Mittelaltermärkte in rund 28.000 Klein- und Mittelstädten, eine mittlere Positionen bei der Digitalisierung und diverse minderbemittelte Hip-Hop-Künstler mit Endreim-Mängeln: Das ist Deutschland. Zumindest laut Rainald Grebe, der seine Heimat auf Bitten des Goethe-Instituts auch mal im Ausland vertritt. Und wie bei so vielem, was der leidenschaftliche Dadaist und Kabarettist erzählt, mischt sich auch hier Wahrheit und Fiktion, Realität und Wahnsinn. 2016, so die Legende, sei Grebe sogar an die Elfenbeinküste eingeladen worden, wo ihn unter anderem ein afrikanischer Chor mit deutschem Liedgut erwartete. Für seine Vermittlungsarbeit tauchte Grebe daher in die Abgründe der deutschen Seele ein – und präsentiert seine Ergebnisse seit nunmehr drei Jahren in Form seines „Elfenbeinkonzerts“, so wie jetzt auch in der Bonner Oper.
Der Nonsens, den der 48-Jährige auf der Bühne sonst so konsequent pflegt, ist in diesem Fall mehr als einmal nur Mittel zum Zweck beziehungsweise die Form, in die Grebe seine nur auf den ersten
Blick absurden Analysen gießt. Nur zu gerne hält er dem Volk den Spiegel vor, regt sich über pathetische, austauschbare oder auch schlichtweg peinliche Städte-Slogans auf („Konstanz – die Stadt
am H2O“; übrigens eine Werbung von 2009) oder analysiert Hip-Hop-Titel auf ihre Endreim-Reinheit, die irgendwo zwischen „Die Da“ und „Ahnma“ aufgegeben worden ist. Eine saubere, elegante,
eloquente Sprache ist so hinweggerafft worden – was für den Poesie-Gladiator Grebe umso schlimmer ist, als er den Hip Hop als neue deutsche Volksmusik ausgemacht hat, die seit der Zeit von Run
DMC und Public Enemy ganze Generationen geprägt hat und heutzutage populärer ist als jedes andere Genre. Zumindest deuten die Verkaufszahlen darauf hin. Und die lügen schließlich nicht.
Nebenbei setzt Grebe sich auch mit der Digitalisierung auseinander. Sein eigenes mobiles Endgerät im Koffer-Format berät ihn immer wieder hinsichtlich der Wünsche seiner Kunden, gibt Liedlängen
an und ermöglicht auch die Kontrolle der Saal-Technik – zumindest angeblich. So ganz ausgereift ist dieser Ansatz aber noch nicht, so dass Tontechniker Franz doch seinen Job behalten und seinen
Herrn und Meister auf der Bühne fröhlich einnebeln kann. Der kommentiert derweil ekstatisch eine Runde Robo-Fußball (herrlich!) und erklärt Apps wie Snapchat und Musical.ly, die für die jungen
Generationen der neueste Schrei sind und an denen Grebe konsequent versagt.
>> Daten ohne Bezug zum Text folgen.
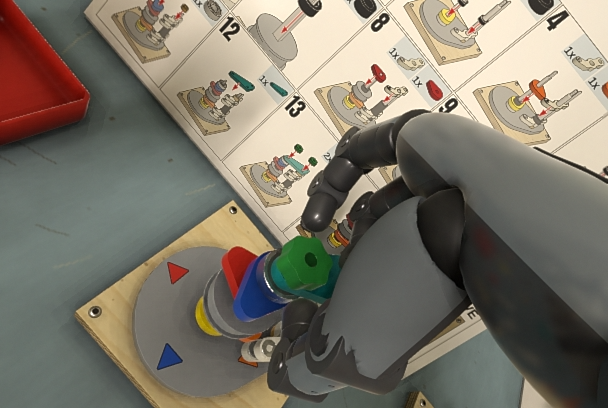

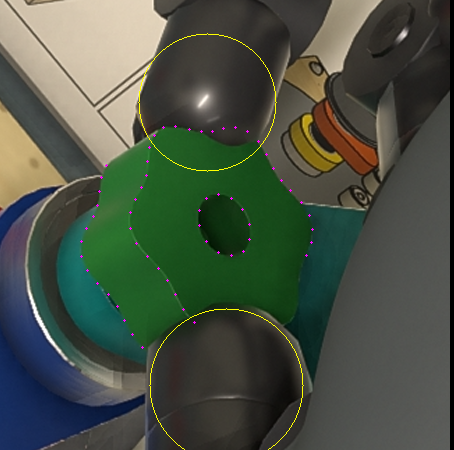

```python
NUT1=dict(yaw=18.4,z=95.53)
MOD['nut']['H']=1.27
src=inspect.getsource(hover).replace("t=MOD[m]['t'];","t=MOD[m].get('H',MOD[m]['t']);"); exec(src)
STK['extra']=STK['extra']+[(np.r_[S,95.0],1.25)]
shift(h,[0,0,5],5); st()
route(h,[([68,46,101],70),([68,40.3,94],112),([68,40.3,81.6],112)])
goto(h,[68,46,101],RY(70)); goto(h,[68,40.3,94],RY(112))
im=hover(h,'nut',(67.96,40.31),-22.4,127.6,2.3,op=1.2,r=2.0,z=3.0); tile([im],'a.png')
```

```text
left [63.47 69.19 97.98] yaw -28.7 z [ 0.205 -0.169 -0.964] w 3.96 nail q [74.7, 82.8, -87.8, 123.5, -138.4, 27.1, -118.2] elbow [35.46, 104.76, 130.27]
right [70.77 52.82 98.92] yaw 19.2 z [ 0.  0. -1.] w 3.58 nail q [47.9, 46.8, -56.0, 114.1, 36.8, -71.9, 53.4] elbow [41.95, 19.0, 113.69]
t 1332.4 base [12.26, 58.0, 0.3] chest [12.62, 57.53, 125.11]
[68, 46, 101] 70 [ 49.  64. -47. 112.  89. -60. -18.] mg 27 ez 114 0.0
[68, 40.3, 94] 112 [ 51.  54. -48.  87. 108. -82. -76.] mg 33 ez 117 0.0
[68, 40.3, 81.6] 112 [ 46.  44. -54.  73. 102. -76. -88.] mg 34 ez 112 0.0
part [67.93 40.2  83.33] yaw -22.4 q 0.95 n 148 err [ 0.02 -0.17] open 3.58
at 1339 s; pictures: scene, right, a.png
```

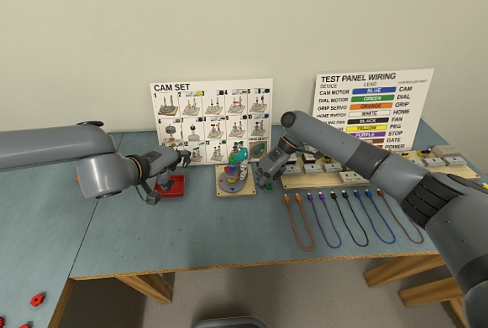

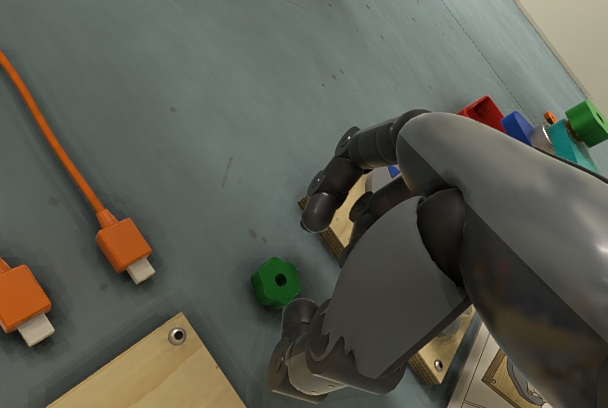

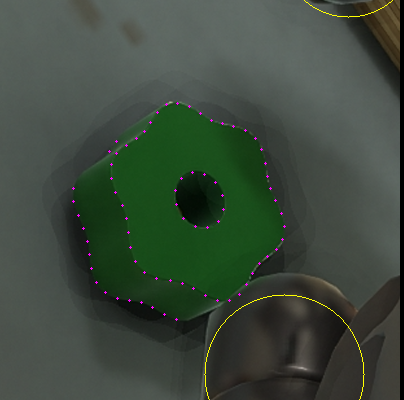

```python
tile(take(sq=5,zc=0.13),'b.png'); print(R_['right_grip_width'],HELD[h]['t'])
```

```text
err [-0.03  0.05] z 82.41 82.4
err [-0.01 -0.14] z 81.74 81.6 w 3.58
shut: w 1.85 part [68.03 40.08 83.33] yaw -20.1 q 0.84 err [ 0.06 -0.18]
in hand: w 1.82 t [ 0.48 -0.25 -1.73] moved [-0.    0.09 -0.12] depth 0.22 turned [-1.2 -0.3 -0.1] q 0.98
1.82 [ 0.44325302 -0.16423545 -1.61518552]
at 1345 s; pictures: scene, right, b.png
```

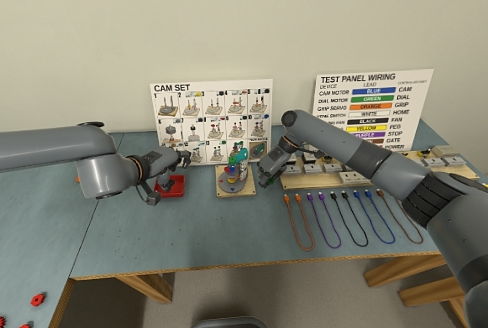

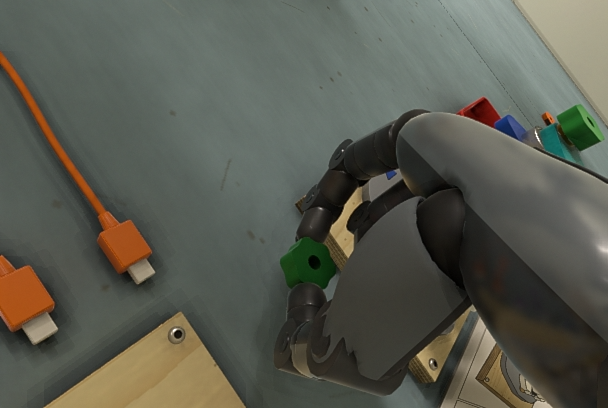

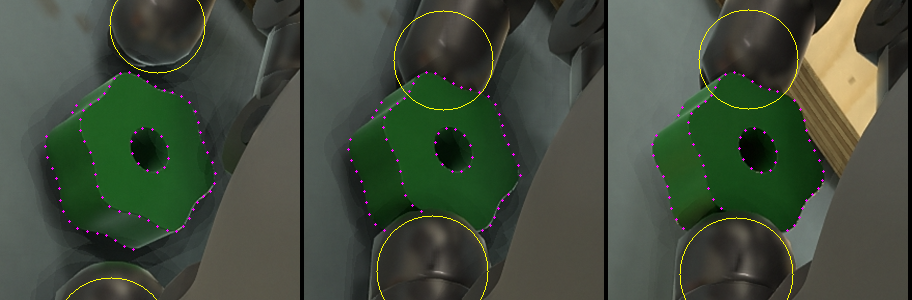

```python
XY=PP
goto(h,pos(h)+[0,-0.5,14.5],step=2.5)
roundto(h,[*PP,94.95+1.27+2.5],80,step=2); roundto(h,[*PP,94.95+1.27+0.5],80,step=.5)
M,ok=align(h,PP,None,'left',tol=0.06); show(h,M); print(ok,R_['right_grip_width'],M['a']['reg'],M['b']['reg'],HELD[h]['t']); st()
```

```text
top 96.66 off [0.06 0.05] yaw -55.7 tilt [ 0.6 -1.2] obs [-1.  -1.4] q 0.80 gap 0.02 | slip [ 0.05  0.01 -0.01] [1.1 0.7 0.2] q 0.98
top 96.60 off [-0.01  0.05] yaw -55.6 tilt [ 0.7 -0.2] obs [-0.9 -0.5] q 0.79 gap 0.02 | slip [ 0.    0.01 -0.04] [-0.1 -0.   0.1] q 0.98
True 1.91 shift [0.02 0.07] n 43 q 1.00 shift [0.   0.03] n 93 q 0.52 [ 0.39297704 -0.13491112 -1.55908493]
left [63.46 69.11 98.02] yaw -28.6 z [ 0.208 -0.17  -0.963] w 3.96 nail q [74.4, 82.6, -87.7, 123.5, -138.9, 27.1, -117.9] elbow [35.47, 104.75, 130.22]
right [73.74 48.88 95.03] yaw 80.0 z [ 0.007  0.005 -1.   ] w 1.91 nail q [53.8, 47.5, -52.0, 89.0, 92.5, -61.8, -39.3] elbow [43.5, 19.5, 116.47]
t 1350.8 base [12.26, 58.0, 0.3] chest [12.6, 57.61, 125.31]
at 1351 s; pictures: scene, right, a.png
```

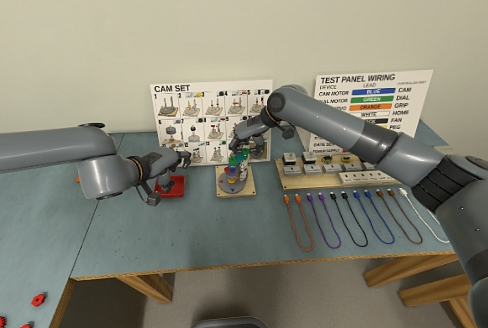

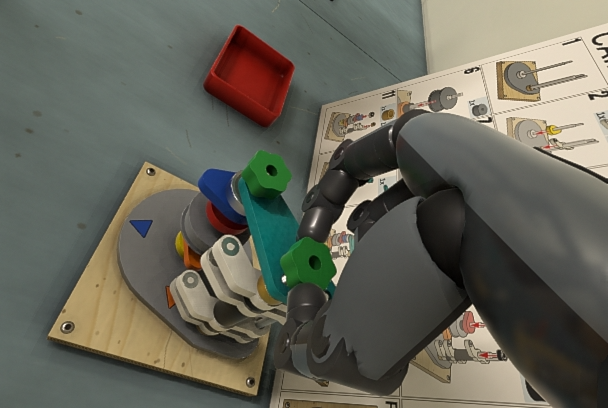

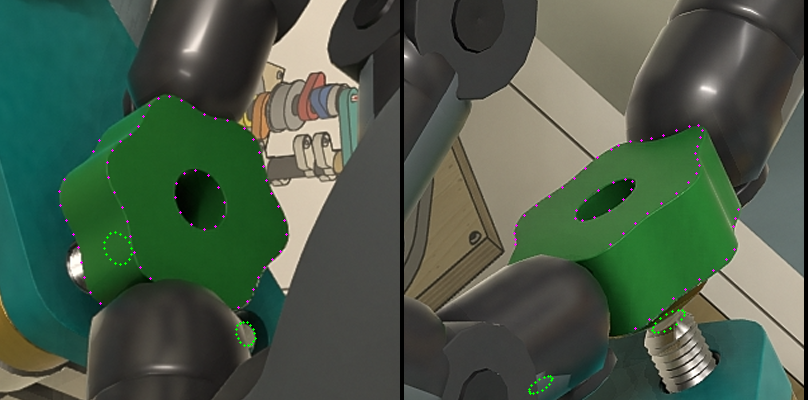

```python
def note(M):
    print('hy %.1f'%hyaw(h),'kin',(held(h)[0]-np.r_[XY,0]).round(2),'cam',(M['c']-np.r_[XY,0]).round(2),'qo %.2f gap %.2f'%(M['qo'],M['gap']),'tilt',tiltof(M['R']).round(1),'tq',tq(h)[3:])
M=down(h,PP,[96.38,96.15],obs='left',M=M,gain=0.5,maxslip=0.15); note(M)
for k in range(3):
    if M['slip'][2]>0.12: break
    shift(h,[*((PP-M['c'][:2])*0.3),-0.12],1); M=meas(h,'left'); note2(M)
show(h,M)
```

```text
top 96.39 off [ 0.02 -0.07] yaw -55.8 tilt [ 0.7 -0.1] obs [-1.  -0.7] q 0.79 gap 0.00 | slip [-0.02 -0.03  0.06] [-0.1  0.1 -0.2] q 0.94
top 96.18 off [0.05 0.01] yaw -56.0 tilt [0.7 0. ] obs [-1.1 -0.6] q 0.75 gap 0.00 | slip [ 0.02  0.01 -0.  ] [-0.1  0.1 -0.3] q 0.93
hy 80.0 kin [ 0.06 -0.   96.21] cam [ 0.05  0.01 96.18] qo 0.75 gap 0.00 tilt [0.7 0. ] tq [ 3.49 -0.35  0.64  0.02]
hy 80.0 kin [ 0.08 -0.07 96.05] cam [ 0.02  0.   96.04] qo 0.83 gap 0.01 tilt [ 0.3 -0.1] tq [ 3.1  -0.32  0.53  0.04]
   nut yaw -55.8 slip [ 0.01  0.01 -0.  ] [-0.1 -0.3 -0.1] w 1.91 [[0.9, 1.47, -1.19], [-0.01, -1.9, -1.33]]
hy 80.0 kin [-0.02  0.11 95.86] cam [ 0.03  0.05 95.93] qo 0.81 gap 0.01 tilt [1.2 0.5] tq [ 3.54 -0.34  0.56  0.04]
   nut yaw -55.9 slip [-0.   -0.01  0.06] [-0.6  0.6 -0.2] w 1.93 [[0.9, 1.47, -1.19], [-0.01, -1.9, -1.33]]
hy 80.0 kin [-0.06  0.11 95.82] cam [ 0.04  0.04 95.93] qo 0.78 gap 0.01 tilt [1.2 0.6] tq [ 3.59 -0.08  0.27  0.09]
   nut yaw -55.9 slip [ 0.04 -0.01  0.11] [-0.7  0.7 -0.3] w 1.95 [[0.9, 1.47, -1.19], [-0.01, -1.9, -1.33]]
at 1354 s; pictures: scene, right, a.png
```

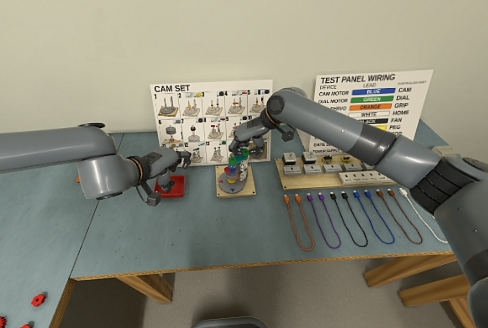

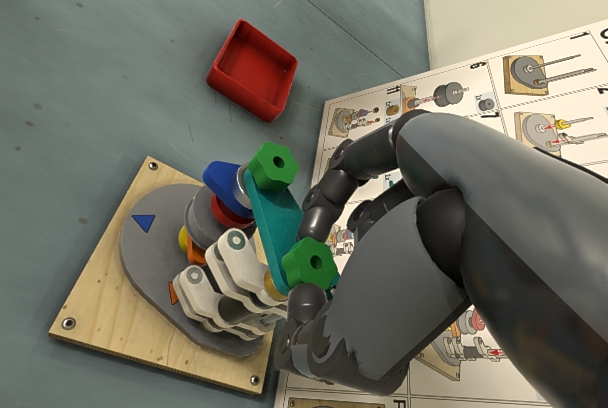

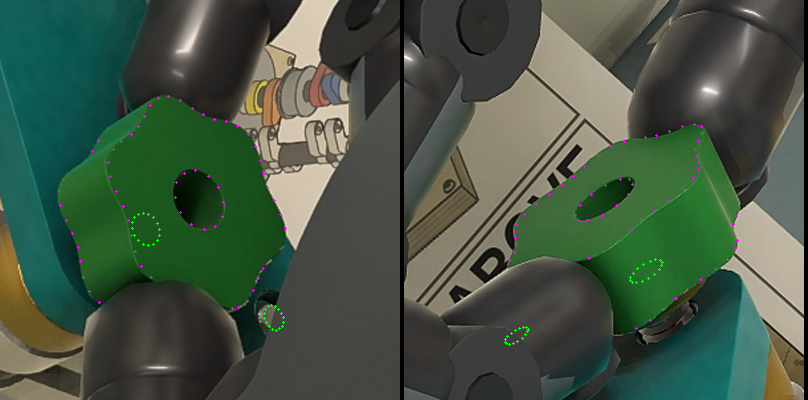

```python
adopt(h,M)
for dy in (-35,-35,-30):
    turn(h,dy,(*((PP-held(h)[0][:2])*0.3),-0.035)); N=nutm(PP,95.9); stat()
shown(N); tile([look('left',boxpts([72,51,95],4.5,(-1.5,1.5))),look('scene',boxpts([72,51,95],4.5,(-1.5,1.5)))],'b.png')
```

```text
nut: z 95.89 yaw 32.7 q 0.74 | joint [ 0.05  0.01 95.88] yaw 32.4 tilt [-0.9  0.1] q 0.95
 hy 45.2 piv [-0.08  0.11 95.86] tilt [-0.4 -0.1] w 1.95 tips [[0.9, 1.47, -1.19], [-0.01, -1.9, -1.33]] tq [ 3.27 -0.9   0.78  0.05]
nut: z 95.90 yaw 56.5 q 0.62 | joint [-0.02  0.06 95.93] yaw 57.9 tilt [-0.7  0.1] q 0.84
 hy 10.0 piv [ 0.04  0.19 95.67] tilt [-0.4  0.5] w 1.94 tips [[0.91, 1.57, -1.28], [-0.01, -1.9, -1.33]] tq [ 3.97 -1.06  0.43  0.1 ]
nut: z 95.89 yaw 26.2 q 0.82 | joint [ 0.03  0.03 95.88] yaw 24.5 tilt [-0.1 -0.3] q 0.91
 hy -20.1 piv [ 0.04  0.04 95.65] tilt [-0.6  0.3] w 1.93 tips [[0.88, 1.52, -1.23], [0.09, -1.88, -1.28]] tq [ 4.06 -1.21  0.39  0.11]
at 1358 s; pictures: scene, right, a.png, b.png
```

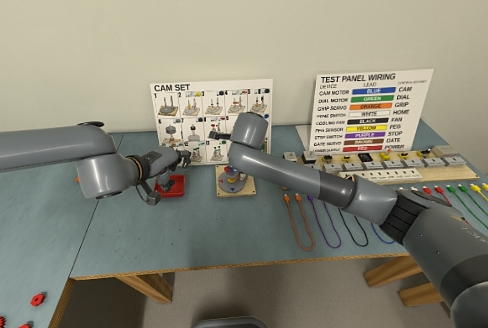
Ein wenig oberlehrerhaft wirkt Rainald Gebe in diesen Momenten dennoch. Für Dada ist da kein Platz, „Tuffm“ oder ähnliche Ausbrüche fehlen leider völlig. Wie auch, wenn ein Künstler heutzutage
die Mitte zusammenhalten muss, damit die nicht aus Verzweiflung oder Langeweile an die politischen Ränder driftet. Da ist exzentrisches und schrilles Gehabe nicht angebracht. Schade. Stattdessen
ist Aufklärung angesagt. Etwa über Endreime, Religion, Kolonialismus und die unterschiedlichen Varianten des Struwwelpeters, von der gynäkologischen Ausgabe von 1884 über Struwwelhitler bis hin
zum Struwwel-Vader. Auch dem Begriff des Volkslieds spürt er nach, von Herder über Goethe bis zu den Brüdern Grimm und Komponisten wie Schumann. Grebe will daran mit der Musik der Gegenwart
anknüpfen, lässt zu „Palmöl aus Malmö“ die Hände wippen und hat doch mehr Erfolg mit Hymnen wie „Brandenburg“. Das Publikum zeigt sich davon denn auch begeistert und feiert Rainald Grebe für
seine Didaktik ebenso wie für seinen Nonsens mit tosendem Applaus.